Wine businesses can’t outsource liability for labor practices
Companies in the wine industry should make sure they understand the potential liability they face when they rely on staffing agencies to provide seasonal and contingent workers. Staffing company arrangements are popular in the wine industry. They allow businesses to increase staff as needed and avoid the administrative burden of hiring and laying off employees based on seasonal needs. Often, only a handful of winery employees are full-time, year-round employees.
Outsourcing is not simply a cost-cutting measure - it allows businesses to focus on what they do best. In the last decade, the use of contingent workers has become far more commonplace in many industries. Many U.S. workers have flexible workplace arrangements, as temps, freelancers and contractors. As the so-called “gig” economy develops and evolves, the laws are changing to protect these workers.

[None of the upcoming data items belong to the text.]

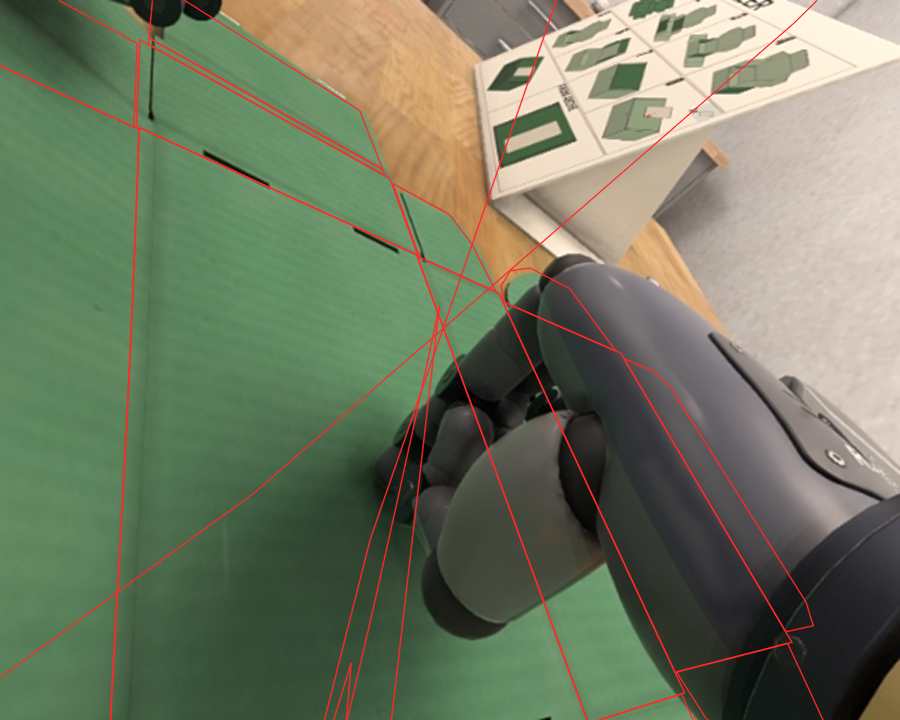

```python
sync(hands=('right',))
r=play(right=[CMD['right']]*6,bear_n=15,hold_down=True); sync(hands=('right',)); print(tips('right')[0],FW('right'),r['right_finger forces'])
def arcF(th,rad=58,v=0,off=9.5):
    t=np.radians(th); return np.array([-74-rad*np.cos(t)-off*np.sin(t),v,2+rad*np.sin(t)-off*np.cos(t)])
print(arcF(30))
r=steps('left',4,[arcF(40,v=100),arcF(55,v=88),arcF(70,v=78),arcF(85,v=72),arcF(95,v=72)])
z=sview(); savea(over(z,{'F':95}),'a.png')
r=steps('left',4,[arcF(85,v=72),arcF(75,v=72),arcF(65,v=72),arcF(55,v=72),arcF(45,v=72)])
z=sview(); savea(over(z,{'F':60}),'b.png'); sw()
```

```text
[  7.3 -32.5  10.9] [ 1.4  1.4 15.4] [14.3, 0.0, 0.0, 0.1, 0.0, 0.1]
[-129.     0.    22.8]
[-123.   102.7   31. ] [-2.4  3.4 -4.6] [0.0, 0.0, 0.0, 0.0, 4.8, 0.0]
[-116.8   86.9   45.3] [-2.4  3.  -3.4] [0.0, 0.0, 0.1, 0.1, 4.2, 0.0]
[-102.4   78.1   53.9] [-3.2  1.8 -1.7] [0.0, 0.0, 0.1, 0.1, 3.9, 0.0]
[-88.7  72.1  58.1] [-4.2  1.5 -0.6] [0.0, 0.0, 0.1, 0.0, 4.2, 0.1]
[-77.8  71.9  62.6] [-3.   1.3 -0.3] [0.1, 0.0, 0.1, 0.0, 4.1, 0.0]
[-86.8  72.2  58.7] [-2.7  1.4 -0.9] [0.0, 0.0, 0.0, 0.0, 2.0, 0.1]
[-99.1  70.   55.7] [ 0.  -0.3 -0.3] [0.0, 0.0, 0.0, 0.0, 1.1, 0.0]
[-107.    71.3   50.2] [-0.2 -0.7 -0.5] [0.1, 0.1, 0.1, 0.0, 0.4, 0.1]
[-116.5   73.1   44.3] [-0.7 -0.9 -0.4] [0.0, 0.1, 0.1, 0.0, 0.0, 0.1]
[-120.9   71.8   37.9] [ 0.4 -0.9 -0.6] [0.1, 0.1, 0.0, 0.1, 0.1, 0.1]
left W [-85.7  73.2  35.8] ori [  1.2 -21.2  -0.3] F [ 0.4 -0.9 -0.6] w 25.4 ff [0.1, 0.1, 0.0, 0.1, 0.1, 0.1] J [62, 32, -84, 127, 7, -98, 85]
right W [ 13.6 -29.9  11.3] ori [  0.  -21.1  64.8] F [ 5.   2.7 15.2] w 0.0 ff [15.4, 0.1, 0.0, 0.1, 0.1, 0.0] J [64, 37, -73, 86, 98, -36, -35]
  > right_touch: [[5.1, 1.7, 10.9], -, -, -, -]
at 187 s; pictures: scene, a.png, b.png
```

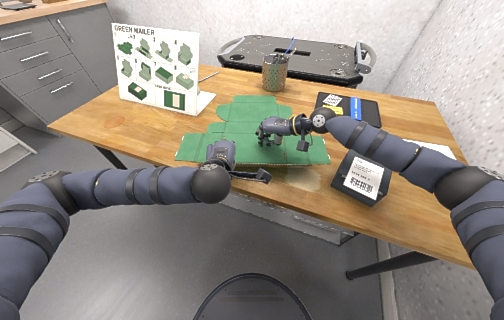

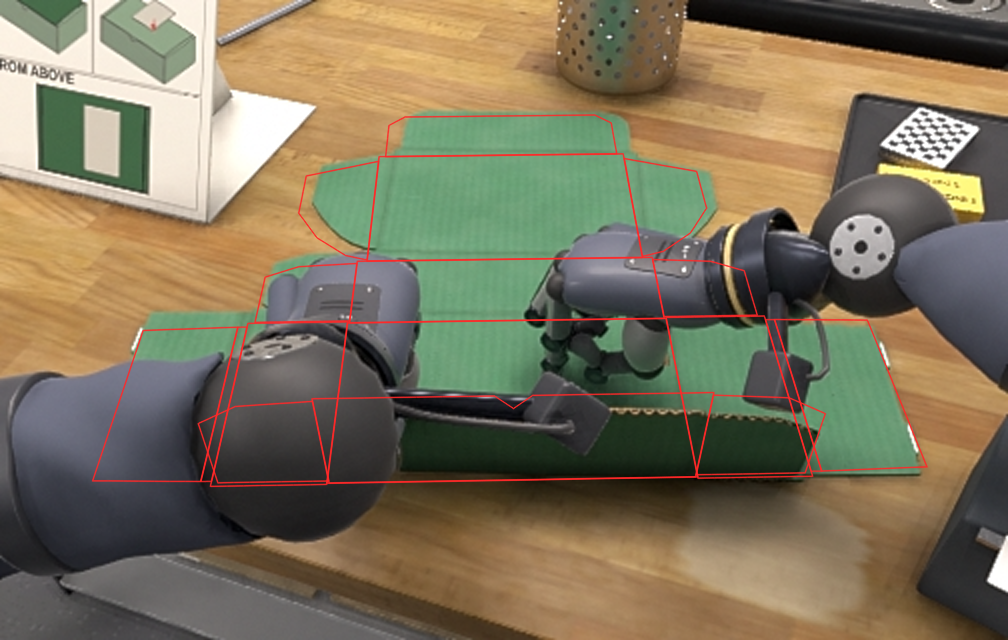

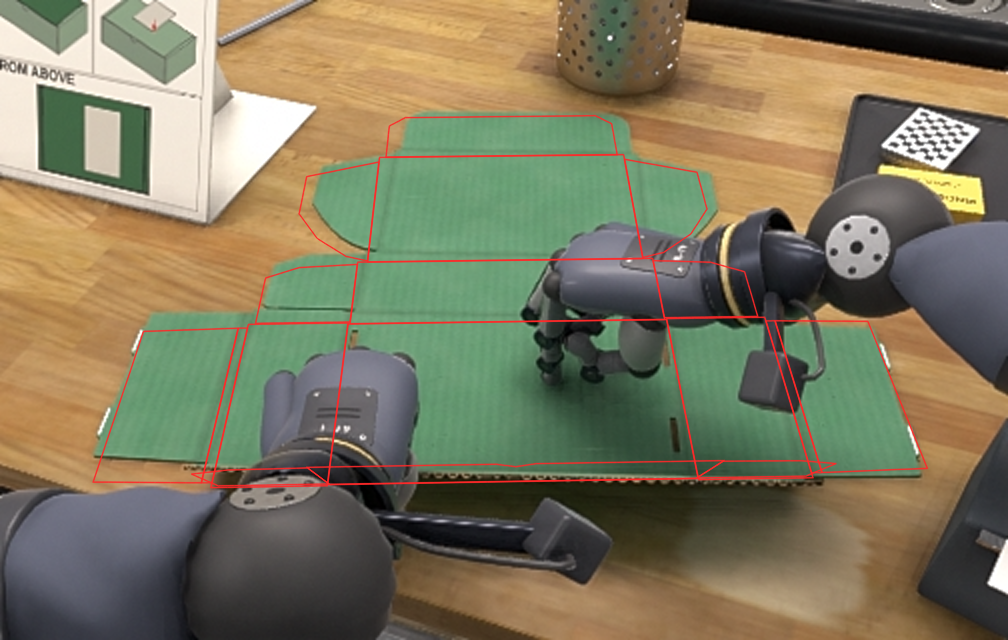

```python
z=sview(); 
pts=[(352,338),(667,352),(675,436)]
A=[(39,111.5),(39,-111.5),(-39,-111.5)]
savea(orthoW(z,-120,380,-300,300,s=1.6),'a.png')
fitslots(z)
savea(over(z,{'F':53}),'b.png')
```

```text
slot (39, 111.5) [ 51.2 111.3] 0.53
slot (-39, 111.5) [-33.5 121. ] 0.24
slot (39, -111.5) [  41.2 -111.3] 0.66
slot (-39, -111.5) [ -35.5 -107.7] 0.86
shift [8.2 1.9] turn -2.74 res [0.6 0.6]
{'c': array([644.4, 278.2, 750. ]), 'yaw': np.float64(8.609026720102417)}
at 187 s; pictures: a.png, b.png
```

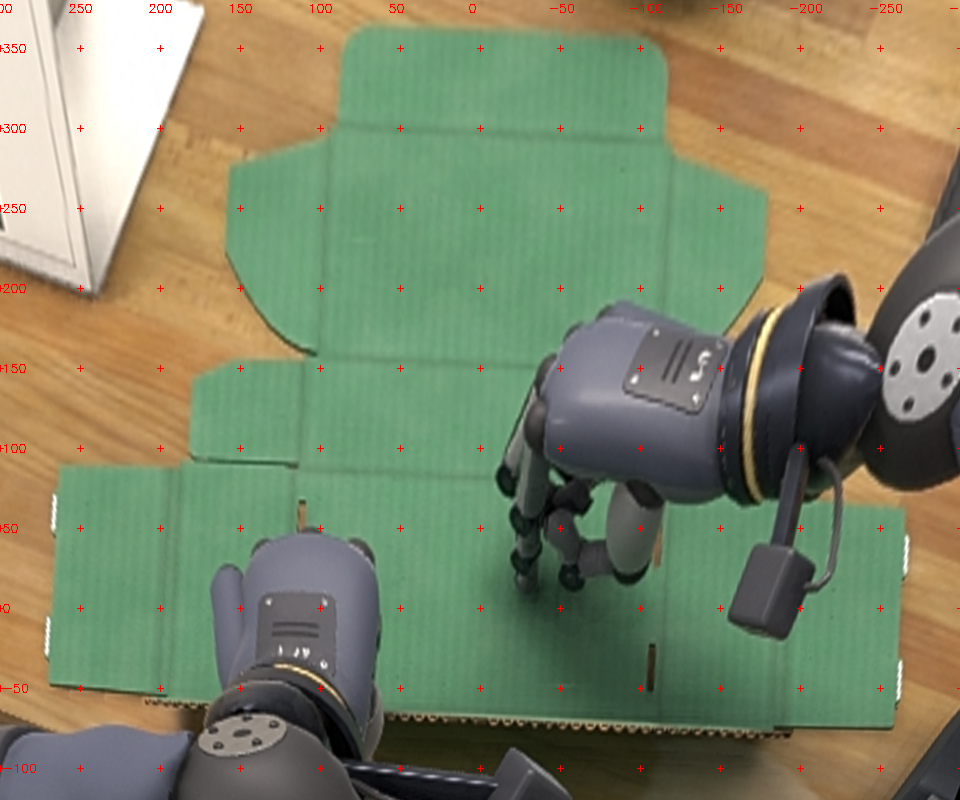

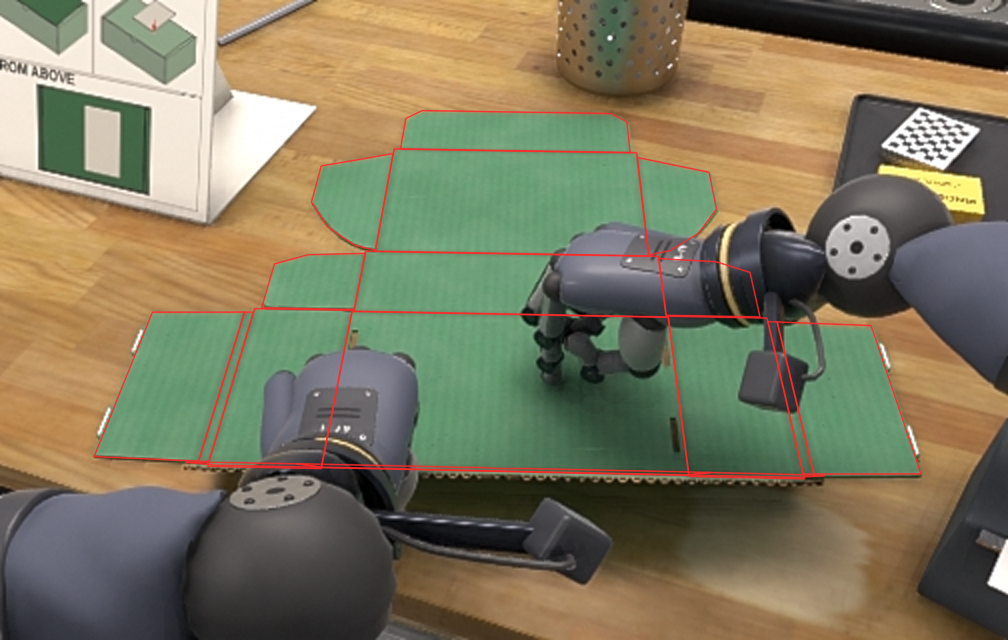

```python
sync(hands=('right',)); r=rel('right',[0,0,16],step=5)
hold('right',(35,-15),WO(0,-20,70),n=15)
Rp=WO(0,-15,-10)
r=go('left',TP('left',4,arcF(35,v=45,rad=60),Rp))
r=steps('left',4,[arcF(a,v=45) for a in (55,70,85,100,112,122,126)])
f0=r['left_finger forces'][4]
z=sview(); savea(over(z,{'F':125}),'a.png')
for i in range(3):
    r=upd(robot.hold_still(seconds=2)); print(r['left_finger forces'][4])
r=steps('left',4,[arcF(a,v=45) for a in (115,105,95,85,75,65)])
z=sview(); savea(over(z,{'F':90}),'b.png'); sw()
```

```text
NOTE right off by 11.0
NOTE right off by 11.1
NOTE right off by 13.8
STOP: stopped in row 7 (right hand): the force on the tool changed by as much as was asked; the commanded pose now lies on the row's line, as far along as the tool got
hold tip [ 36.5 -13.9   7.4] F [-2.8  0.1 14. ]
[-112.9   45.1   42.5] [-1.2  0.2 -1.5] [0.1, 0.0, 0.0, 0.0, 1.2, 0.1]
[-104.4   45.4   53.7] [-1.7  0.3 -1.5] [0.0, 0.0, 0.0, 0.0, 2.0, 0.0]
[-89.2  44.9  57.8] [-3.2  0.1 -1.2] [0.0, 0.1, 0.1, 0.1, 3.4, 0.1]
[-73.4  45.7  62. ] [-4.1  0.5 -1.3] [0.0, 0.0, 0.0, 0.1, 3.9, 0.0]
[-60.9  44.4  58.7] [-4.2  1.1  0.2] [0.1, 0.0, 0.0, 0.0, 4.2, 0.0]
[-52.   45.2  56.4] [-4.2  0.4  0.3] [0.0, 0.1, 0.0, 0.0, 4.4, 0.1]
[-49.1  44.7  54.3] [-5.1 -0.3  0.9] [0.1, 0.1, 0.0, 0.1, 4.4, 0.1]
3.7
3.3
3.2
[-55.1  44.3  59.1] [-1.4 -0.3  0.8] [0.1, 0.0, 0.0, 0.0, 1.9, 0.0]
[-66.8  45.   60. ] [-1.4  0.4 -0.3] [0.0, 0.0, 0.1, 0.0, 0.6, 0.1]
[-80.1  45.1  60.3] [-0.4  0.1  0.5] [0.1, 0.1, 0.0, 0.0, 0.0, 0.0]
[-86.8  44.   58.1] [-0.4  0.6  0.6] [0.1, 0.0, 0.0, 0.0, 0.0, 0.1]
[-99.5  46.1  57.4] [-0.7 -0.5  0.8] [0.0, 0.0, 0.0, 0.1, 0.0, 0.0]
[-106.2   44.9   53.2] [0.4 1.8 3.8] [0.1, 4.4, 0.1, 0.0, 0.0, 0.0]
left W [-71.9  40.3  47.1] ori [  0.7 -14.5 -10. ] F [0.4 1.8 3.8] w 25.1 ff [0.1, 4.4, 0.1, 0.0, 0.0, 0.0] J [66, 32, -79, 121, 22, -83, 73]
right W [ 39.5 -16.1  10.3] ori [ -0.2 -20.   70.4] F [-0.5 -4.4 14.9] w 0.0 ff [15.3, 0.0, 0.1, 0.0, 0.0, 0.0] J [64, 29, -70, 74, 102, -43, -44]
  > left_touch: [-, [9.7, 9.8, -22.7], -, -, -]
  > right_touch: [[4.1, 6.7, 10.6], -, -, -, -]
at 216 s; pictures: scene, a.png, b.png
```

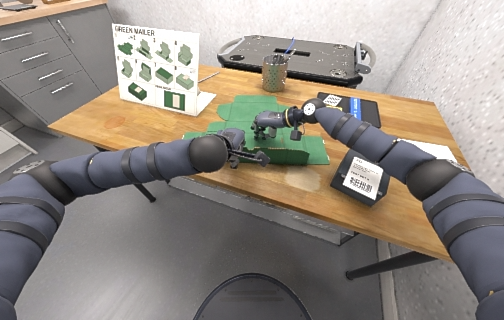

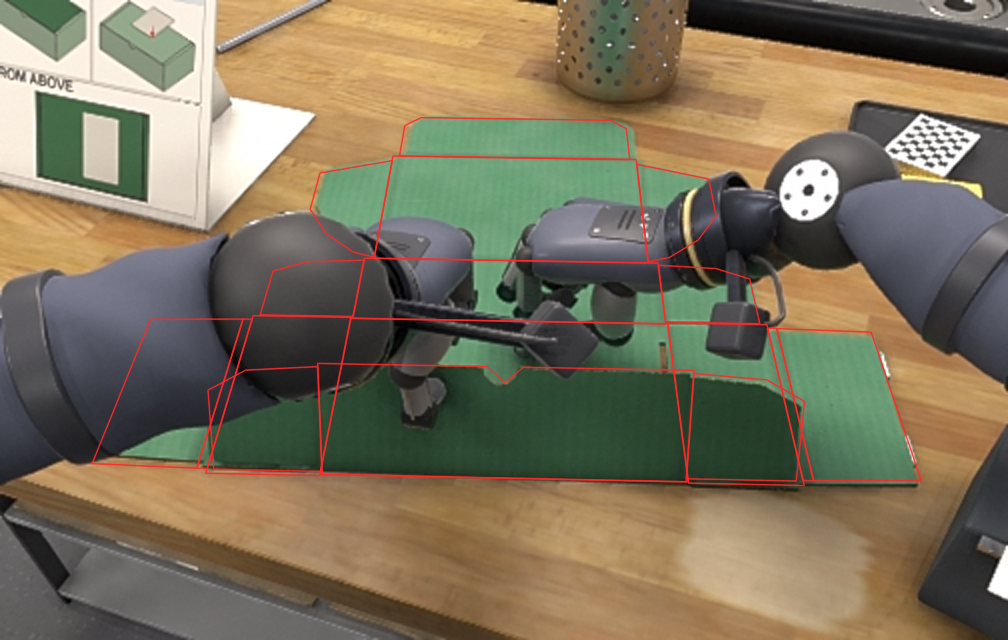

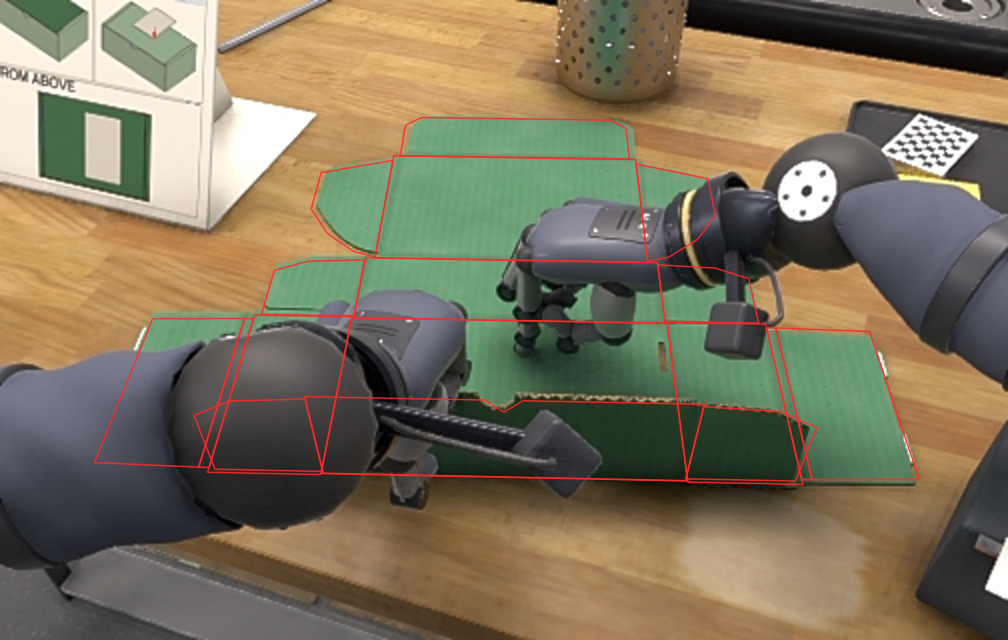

Those who use staffing agencies should take particular note of recent trends in joint-employer liability. Federal law has long held that two separate companies may be treated as joint employers if they jointly handle important aspects of the employer-employee relationship for their workers. If a joint-employer relationship is established, either intentionally or unintentionally, both entities are liable for wrongdoing. For example, both companies may be found jointly liable in a lawsuit or administrative proceeding regarding the jointly employed workers’ wages, hours and working conditions.
JOINT-EMPLOYER RULES TIGHTEN
Until recently, administrative agencies and courts generally found that a company must exercise actual, direct and substantial control over workers to be considered a joint employer. But over the past year, laws have changed so that far less control is required.
In its recent Browning-Ferris decision, the National Labor Relations Board (NLRB) considered whether two separate companies in Northern California were joint employers of staffing agency workers. The board stated that it was revisiting its former standard because of changing economic circumstances.
“[T]he diversity of workplace arrangements in today’s economy has significantly expanded,” the three-member majority wrote in the decision Aug. 27, 2015.
They relied on a Bureau of Labor Statistics report and explained that “the number of jobs in the employment services industry, which includes employment placement agencies and temporary help services, will increase to almost 4 million by 2022, making it ‘one of the largest and fastest growing [industries] in terms of employment.’ ”
The NLRB announced a new standard in Browning-Ferris, indicating that a company may qualify as a joint employer if it exercises indirect control over working conditions or if it has reserved authority to do so. This decision has created uncertainty because a joint employer finding requires a fact-specific, case-by-case analysis of the arrangement.
A recent NLRB decision following Browning-Ferris gave businesses some comfort, because it held that the staffing agency involved maintained control over the terms and conditions of employment. But in another case in August of this year, Rtro Environmental, the NLRB found that two companies were joint employers, even though they had no current projects together and no bids for future projects. The board considered whether:
The user company would continue to dictate the number of workers supplied by the staffing company.
It would continue to impose training and qualification requirements on the staffing company.
It would continue to retain the right to request a replacement employee from the staffing company.
The U.S. Department of Labor has joined the NLRB in making joint employment an enforcement priority. It recently clarified its joint-employer definition under the federal Fair Labor Standards Act (FLSA) and the Migrant and Seasonal Agricultural Worker Protection Act (MSPA). When a worker has an employment relationship with one employer, such as a staffing agency, and the economic realities show that the worker is economically dependent on another company, both companies may be considered joint employers under a “vertical” joint-employment theory.
Based on seven factors in MSPA regulation for determining dependence, a company could be a vertical joint employer if it:
Controls the work performed, directly or indirectly.
Controls employment conditions such as the power to hire or fire the workers.
Maintains a long-term relationship with the workers.
Hires workers to perform repetitive and unskilled work.
Hires workers to perform work that is integral to the business
Requires work to be performed on its premises.